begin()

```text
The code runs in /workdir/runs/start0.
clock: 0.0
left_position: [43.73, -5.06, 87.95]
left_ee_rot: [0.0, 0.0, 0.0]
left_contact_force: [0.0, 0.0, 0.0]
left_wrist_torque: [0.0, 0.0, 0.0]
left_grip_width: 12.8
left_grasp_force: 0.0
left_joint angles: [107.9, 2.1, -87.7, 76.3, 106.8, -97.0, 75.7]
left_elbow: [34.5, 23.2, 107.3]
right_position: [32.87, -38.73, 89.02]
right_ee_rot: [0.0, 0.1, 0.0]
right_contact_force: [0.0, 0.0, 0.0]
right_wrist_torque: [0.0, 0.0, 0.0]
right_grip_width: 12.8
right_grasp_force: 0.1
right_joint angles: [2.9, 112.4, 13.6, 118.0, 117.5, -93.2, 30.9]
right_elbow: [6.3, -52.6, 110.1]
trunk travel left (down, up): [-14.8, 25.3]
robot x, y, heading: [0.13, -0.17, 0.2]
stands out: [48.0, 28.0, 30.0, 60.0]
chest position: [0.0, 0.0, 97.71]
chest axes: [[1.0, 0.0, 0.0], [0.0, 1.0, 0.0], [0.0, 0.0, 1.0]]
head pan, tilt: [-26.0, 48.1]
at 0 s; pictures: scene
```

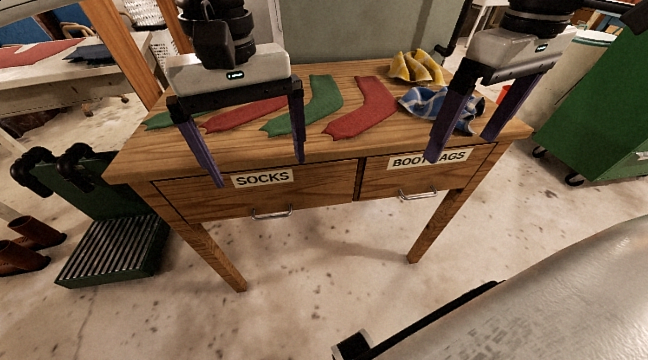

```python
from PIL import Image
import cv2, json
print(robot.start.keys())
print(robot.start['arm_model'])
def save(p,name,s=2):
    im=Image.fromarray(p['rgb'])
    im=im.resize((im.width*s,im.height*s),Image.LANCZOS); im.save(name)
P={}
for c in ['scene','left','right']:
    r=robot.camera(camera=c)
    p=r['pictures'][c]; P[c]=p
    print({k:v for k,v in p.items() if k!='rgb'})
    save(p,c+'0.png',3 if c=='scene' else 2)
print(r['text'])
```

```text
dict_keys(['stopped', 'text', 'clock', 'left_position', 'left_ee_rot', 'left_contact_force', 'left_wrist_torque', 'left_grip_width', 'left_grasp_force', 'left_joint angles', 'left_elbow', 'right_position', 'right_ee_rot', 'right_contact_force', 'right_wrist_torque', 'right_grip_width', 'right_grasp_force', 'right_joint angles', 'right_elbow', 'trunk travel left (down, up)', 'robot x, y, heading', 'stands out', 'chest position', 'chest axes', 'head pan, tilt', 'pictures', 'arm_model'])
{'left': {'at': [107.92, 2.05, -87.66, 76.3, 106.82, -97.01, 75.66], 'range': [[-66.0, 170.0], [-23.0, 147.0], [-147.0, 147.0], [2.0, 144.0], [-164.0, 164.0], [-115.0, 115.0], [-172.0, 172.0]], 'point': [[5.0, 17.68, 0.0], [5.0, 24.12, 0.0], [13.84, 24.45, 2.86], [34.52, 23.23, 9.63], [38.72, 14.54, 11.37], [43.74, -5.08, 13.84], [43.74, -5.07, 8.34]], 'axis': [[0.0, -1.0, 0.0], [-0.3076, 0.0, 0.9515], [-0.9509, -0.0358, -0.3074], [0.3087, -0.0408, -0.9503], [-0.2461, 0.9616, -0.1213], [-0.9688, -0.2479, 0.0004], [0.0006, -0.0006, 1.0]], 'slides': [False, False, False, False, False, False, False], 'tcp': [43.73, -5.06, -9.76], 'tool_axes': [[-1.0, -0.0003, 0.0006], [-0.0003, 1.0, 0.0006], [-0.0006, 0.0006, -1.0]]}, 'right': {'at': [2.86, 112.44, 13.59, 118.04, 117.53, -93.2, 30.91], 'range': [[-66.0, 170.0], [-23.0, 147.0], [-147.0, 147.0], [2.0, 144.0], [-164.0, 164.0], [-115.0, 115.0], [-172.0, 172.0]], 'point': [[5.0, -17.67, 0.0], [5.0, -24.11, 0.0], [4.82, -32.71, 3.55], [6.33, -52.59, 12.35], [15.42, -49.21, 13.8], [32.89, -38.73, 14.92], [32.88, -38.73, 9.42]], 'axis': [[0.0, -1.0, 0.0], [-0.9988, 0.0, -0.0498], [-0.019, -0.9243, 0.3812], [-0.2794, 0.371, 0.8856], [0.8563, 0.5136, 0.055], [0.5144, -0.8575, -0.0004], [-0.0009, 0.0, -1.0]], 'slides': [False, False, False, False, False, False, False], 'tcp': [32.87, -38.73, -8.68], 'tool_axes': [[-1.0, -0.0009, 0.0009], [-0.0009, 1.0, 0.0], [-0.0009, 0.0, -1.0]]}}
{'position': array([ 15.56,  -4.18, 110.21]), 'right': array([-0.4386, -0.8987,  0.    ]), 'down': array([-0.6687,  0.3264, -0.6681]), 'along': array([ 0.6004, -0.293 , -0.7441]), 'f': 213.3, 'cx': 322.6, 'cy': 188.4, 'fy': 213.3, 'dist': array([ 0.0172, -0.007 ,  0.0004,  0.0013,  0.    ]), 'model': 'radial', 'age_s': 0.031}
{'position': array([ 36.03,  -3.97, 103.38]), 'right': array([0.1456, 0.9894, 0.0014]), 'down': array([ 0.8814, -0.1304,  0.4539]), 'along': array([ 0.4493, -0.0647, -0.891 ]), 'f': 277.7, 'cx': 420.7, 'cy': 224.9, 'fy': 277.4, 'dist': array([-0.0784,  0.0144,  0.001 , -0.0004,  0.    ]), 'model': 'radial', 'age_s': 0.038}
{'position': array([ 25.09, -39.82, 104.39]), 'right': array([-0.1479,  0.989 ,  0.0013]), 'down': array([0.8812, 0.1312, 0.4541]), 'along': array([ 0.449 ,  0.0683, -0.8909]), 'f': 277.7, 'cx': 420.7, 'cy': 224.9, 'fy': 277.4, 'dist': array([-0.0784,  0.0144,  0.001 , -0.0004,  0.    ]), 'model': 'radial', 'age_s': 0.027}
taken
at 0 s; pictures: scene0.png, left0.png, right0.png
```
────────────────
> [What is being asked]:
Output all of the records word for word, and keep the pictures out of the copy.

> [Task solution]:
begin()

```text
The code runs in /workdir/runs/start0.
clock: 0.0
left_position: [43.73, -5.06, 87.95]
left_ee_rot: [0.0, 0.0, 0.0]
left_contact_force: [0.0, 0.0, 0.0]
left_wrist_torque: [0.0, 0.0, 0.0]
left_grip_width: 12.8
left_grasp_force: 0.0
left_joint angles: [107.9, 2.1, -87.7, 76.3, 106.8, -97.0, 75.7]
left_elbow: [34.5, 23.2, 107.3]
right_position: [32.87, -38.73, 89.02]
right_ee_rot: [0.0, 0.1, 0.0]
right_contact_force: [0.0, 0.0, 0.0]
right_wrist_torque: [0.0, 0.0, 0.0]
right_grip_width: 12.8
right_grasp_force: 0.1
right_joint angles: [2.9, 112.4, 13.6, 118.0, 117.5, -93.2, 30.9]
right_elbow: [6.3, -52.6, 110.1]
trunk travel left (down, up): [-14.8, 25.3]
robot x, y, heading: [0.13, -0.17, 0.2]
stands out: [48.0, 28.0, 30.0, 60.0]
chest position: [0.0, 0.0, 97.71]
chest axes: [[1.0, 0.0, 0.0], [0.0, 1.0, 0.0], [0.0, 0.0, 1.0]]
head pan, tilt: [-26.0, 48.1]
at 0 s; pictures: scene
```


```python
from PIL import Image
import cv2, json
print(robot.start.keys())
print(robot.start['arm_model'])
def save(p,name,s=2):
    im=Image.fromarray(p['rgb'])
    im=im.resize((im.width*s,im.height*s),Image.LANCZOS); im.save(name)
P={}
for c in ['scene','left','right']:
    r=robot.camera(camera=c)
    p=r['pictures'][c]; P[c]=p
    print({k:v for k,v in p.items() if k!='rgb'})
    save(p,c+'0.png',3 if c=='scene' else 2)
print(r['text'])
```

```text
dict_keys(['stopped', 'text', 'clock', 'left_position', 'left_ee_rot', 'left_contact_force', 'left_wrist_torque', 'left_grip_width', 'left_grasp_force', 'left_joint angles', 'left_elbow', 'right_position', 'right_ee_rot', 'right_contact_force', 'right_wrist_torque', 'right_grip_width', 'right_grasp_force', 'right_joint angles', 'right_elbow', 'trunk travel left (down, up)', 'robot x, y, heading', 'stands out', 'chest position', 'chest axes', 'head pan, tilt', 'pictures', 'arm_model'])
{'left': {'at': [107.92, 2.05, -87.66, 76.3, 106.82, -97.01, 75.66], 'range': [[-66.0, 170.0], [-23.0, 147.0], [-147.0, 147.0], [2.0, 144.0], [-164.0, 164.0], [-115.0, 115.0], [-172.0, 172.0]], 'point': [[5.0, 17.68, 0.0], [5.0, 24.12, 0.0], [13.84, 24.45, 2.86], [34.52, 23.23, 9.63], [38.72, 14.54, 11.37], [43.74, -5.08, 13.84], [43.74, -5.07, 8.34]], 'axis': [[0.0, -1.0, 0.0], [-0.3076, 0.0, 0.9515], [-0.9509, -0.0358, -0.3074], [0.3087, -0.0408, -0.9503], [-0.2461, 0.9616, -0.1213], [-0.9688, -0.2479, 0.0004], [0.0006, -0.0006, 1.0]], 'slides': [False, False, False, False, False, False, False], 'tcp': [43.73, -5.06, -9.76], 'tool_axes': [[-1.0, -0.0003, 0.0006], [-0.0003, 1.0, 0.0006], [-0.0006, 0.0006, -1.0]]}, 'right': {'at': [2.86, 112.44, 13.59, 118.04, 117.53, -93.2, 30.91], 'range': [[-66.0, 170.0], [-23.0, 147.0], [-147.0, 147.0], [2.0, 144.0], [-164.0, 164.0], [-115.0, 115.0], [-172.0, 172.0]], 'point': [[5.0, -17.67, 0.0], [5.0, -24.11, 0.0], [4.82, -32.71, 3.55], [6.33, -52.59, 12.35], [15.42, -49.21, 13.8], [32.89, -38.73, 14.92], [32.88, -38.73, 9.42]], 'axis': [[0.0, -1.0, 0.0], [-0.9988, 0.0, -0.0498], [-0.019, -0.9243, 0.3812], [-0.2794, 0.371, 0.8856], [0.8563, 0.5136, 0.055], [0.5144, -0.8575, -0.0004], [-0.0009, 0.0, -1.0]], 'slides': [False, False, False, False, False, False, False], 'tcp': [32.87, -38.73, -8.68], 'tool_axes': [[-1.0, -0.0009, 0.0009], [-0.0009, 1.0, 0.0], [-0.0009, 0.0, -1.0]]}}
{'position': array([ 15.56,  -4.18, 110.21]), 'right': array([-0.4386, -0.8987,  0.    ]), 'down': array([-0.6687,  0.3264, -0.6681]), 'along': array([ 0.6004, -0.293 , -0.7441]), 'f': 213.3, 'cx': 322.6, 'cy': 188.4, 'fy': 213.3, 'dist': array([ 0.0172, -0.007 ,  0.0004,  0.0013,  0.    ]), 'model': 'radial', 'age_s': 0.031}
{'position': array([ 36.03,  -3.97, 103.38]), 'right': array([0.1456, 0.9894, 0.0014]), 'down': array([ 0.8814, -0.1304,  0.4539]), 'along': array([ 0.4493, -0.0647, -0.891 ]), 'f': 277.7, 'cx': 420.7, 'cy': 224.9, 'fy': 277.4, 'dist': array([-0.0784,  0.0144,  0.001 , -0.0004,  0.    ]), 'model': 'radial', 'age_s': 0.038}
{'position': array([ 25.09, -39.82, 104.39]), 'right': array([-0.1479,  0.989 ,  0.0013]), 'down': array([0.8812, 0.1312, 0.4541]), 'along': array([ 0.449 ,  0.0683, -0.8909]), 'f': 277.7, 'cx': 420.7, 'cy': 224.9, 'fy': 277.4, 'dist': array([-0.0784,  0.0144,  0.001 , -0.0004,  0.    ]), 'model': 'radial', 'age_s': 0.027}
taken
at 0 s; pictures: scene0.png, left0.png, right0.png
```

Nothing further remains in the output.